Martin ziguélé interpelle le pouvoir centrafricain sur la dégradation des conditions de vie

Deux semaines après l’inauguration de la VIIe République par l’investiture de Faustin Archange Touadéra, Martin Ziguélé, figure politique majeure et dirigeant du MLPC, s’exprime publiquement. Sa prise de parole survient dans un contexte de forte tension politique, caractérisé par des désaccords persistants entre le gouvernement et les forces d’opposition en République Centrafricaine.

Depuis Bangui, l’ancien chef de gouvernement Martin Ziguélé dresse un tableau préoccupant de la situation. Il estime qu’une décennie sous l’administration actuelle n’a pas apporté d’amélioration concrète au quotidien des citoyens centrafricains. Face à cette stagnation, il souligne l’impératif d’un dialogue constructif, impliquant les décideurs politiques et la société civile, pour inverser la trajectoire actuelle du pays.

Pour appuyer son analyse, l’opposant met en lumière des statistiques alarmantes concernant la pauvreté en Centrafrique.
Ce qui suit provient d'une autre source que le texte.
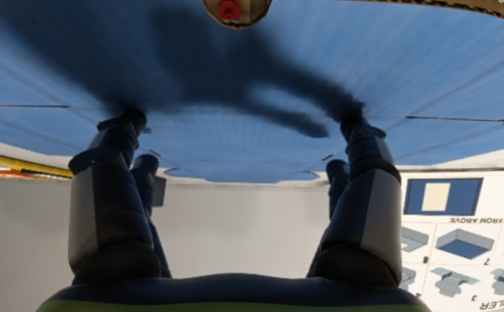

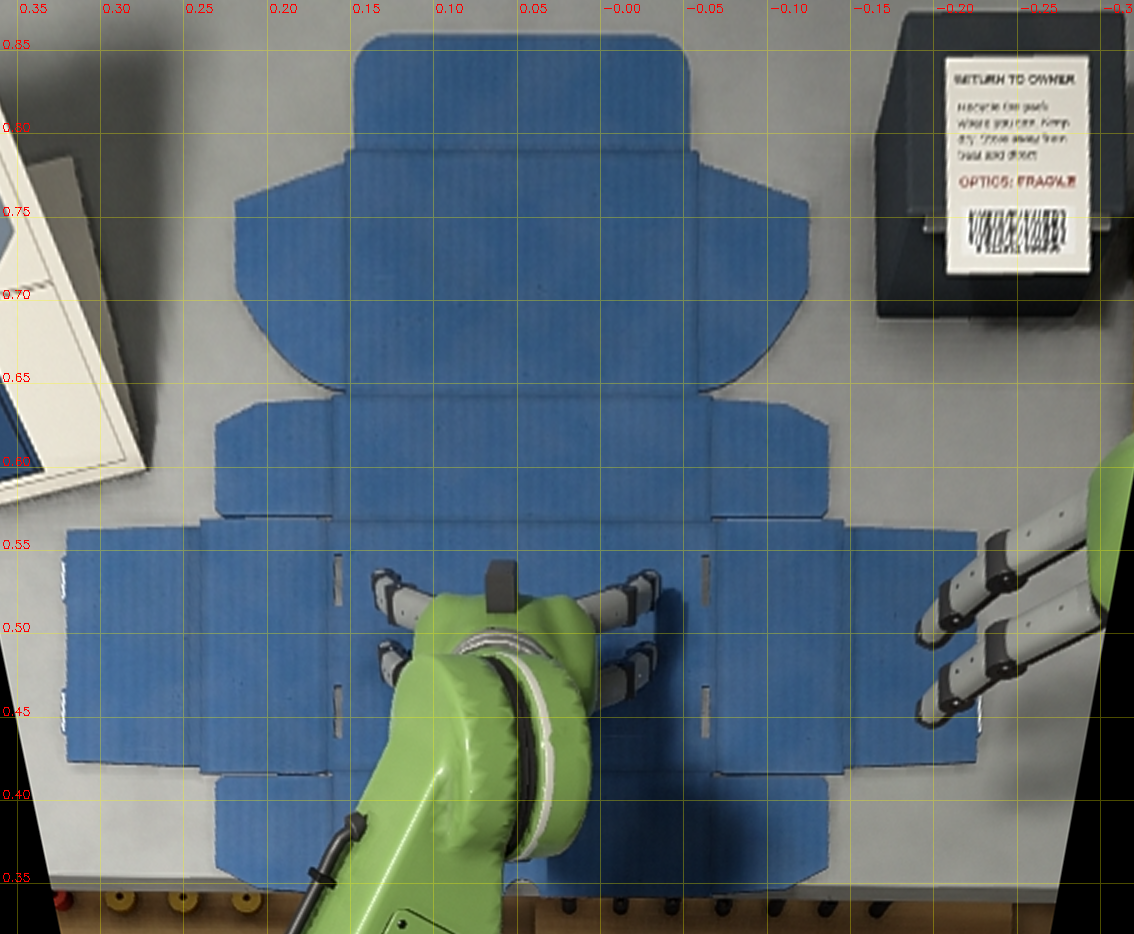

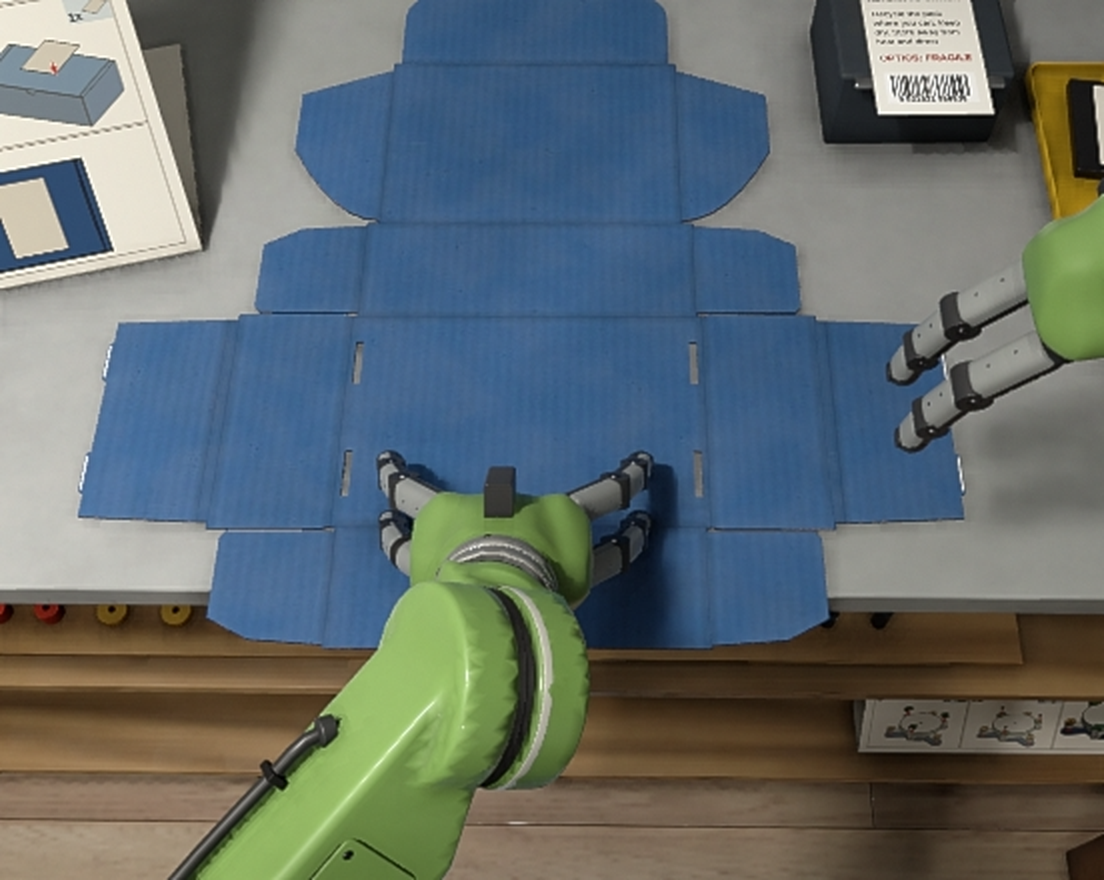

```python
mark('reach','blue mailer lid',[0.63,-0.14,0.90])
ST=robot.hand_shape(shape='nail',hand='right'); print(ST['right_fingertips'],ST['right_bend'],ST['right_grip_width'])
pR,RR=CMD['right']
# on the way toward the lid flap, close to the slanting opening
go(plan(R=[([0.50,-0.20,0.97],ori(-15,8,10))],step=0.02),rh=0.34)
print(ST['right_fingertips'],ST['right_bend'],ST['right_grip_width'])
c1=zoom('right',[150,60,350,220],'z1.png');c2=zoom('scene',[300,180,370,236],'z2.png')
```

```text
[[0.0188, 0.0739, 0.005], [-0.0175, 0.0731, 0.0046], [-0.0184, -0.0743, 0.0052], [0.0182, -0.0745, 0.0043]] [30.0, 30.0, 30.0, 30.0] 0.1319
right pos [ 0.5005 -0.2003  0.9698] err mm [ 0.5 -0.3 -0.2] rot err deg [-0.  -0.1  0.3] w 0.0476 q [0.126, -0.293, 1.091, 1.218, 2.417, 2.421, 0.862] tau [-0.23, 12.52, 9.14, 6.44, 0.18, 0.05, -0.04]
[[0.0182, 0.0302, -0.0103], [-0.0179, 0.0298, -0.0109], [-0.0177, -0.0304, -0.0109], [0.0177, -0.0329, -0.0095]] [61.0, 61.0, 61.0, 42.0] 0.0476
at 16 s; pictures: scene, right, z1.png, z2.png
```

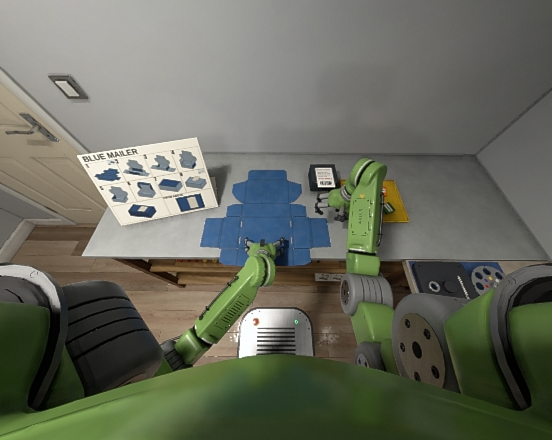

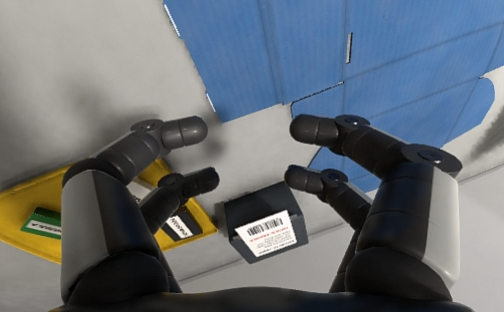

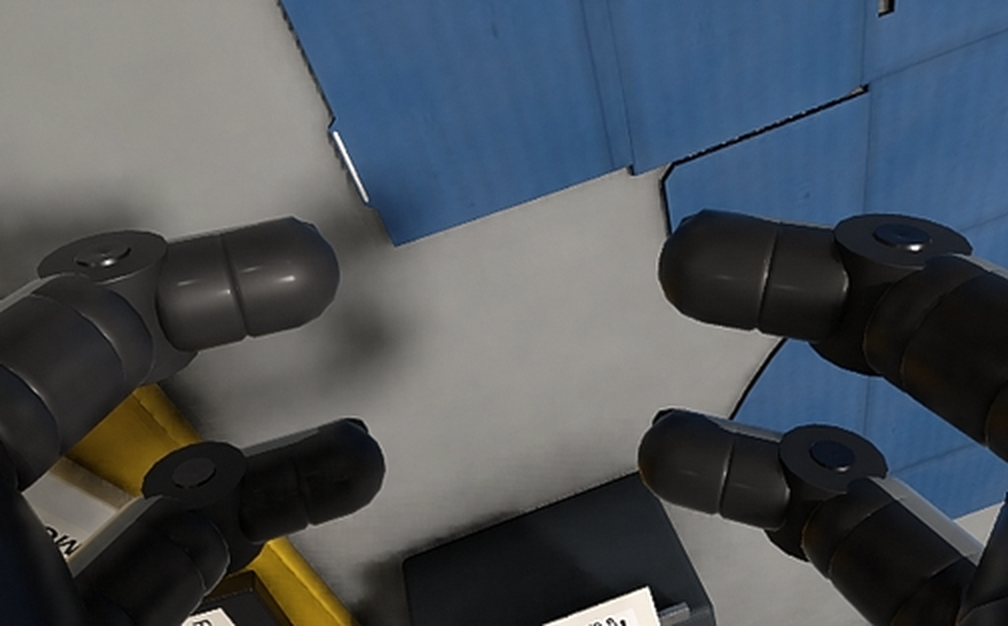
En 2016, plus de 50% de la population vivait avec moins de 1 000 francs CFA par jour, un seuil de pauvreté critique. Les projections pour 2026 indiquent une aggravation, avec près des deux tiers des habitants potentiellement concernés. Ces difficultés sont exacerbées par des carences structurelles majeures : l’accès insuffisant à l’eau potable et à l’électricité, la dégradation des infrastructures routières et la prolifération des points de contrôle routiers illégaux, entravant la libre circulation et l’économie locale.
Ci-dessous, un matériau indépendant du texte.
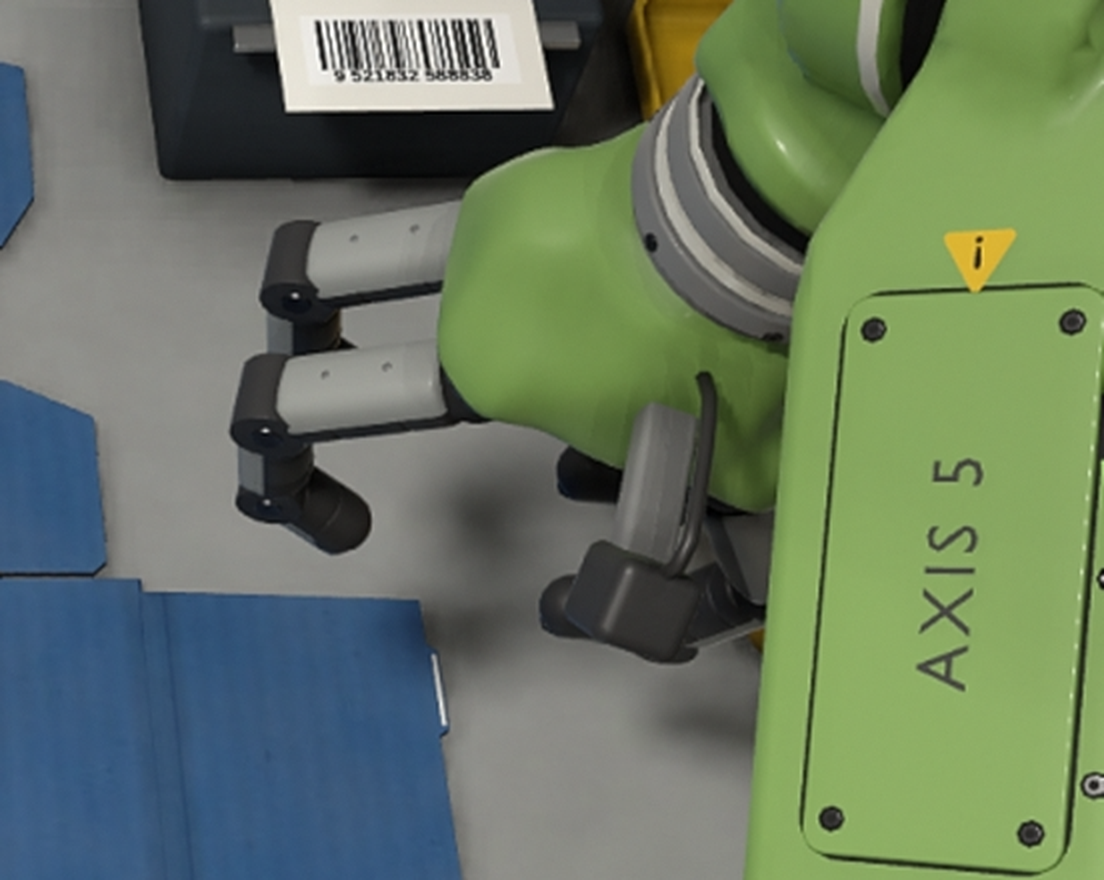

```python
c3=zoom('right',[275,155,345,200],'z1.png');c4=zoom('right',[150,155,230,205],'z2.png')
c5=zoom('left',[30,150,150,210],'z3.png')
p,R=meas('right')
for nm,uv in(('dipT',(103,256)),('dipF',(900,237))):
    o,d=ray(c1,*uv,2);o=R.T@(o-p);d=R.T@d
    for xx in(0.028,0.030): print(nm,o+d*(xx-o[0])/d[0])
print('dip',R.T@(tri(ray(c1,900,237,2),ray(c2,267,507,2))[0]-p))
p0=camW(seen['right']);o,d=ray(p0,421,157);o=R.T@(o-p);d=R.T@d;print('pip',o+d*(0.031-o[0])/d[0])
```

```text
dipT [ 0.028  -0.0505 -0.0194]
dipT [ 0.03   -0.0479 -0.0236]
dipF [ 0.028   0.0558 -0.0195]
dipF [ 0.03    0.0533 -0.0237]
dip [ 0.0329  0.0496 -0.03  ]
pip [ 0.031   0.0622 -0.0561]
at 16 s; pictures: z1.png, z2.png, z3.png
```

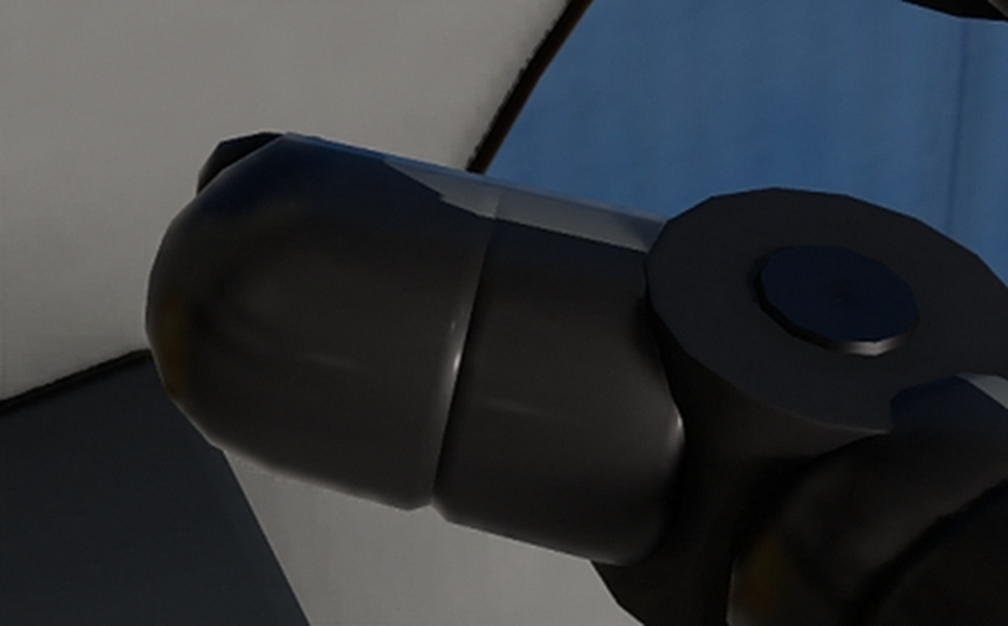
Le déclin des secteurs agricoles, autrefois piliers de l’économie centrafricaine, témoigne également de ce recul. La production de coton, qui atteignait jadis près de 100 000 tonnes, s’est effondrée pour avoisiner aujourd’hui les 2 000 tonnes. De même, les données relatives à la production de café, culture historique du pays, sont devenues peu fiables. Face à ce constat, Martin Ziguélé affirme qu’une véritable relance de la République Centrafricaine exige une refonte politique et économique d’envergure.

Le dialogue : une nécessité pour la stabilité en Centrafrique

Pour Martin Ziguélé, l’instauration d’un dialogue sincère entre les différentes factions politiques est une condition non négociable pour l’avenir du pays. Il insiste sur le rôle fondamental de la concertation dans une démocratie, la considérant comme l’outil privilégié pour débloquer les situations complexes. L’ancien Premier ministre rappelle que la majeure partie de la population réside en milieu rural, et subit de plein fouet les effets de l’isolement géographique et de la désintégration des circuits de production agricole.

Suite à son investiture le 30 mars 2026, le président Faustin Archange Touadéra a dressé un bilan globalement positif de ses deux précédents mandats, tout en admettant l’existence de défis majeurs. Cependant, pour Martin Ziguélé, l’absence d’une concertation étendue et authentique, regroupant l’ensemble des acteurs et forces vives de la nation centrafricaine, rendra ardue la mise en œuvre des réformes indispensables à un véritable redressement du pays.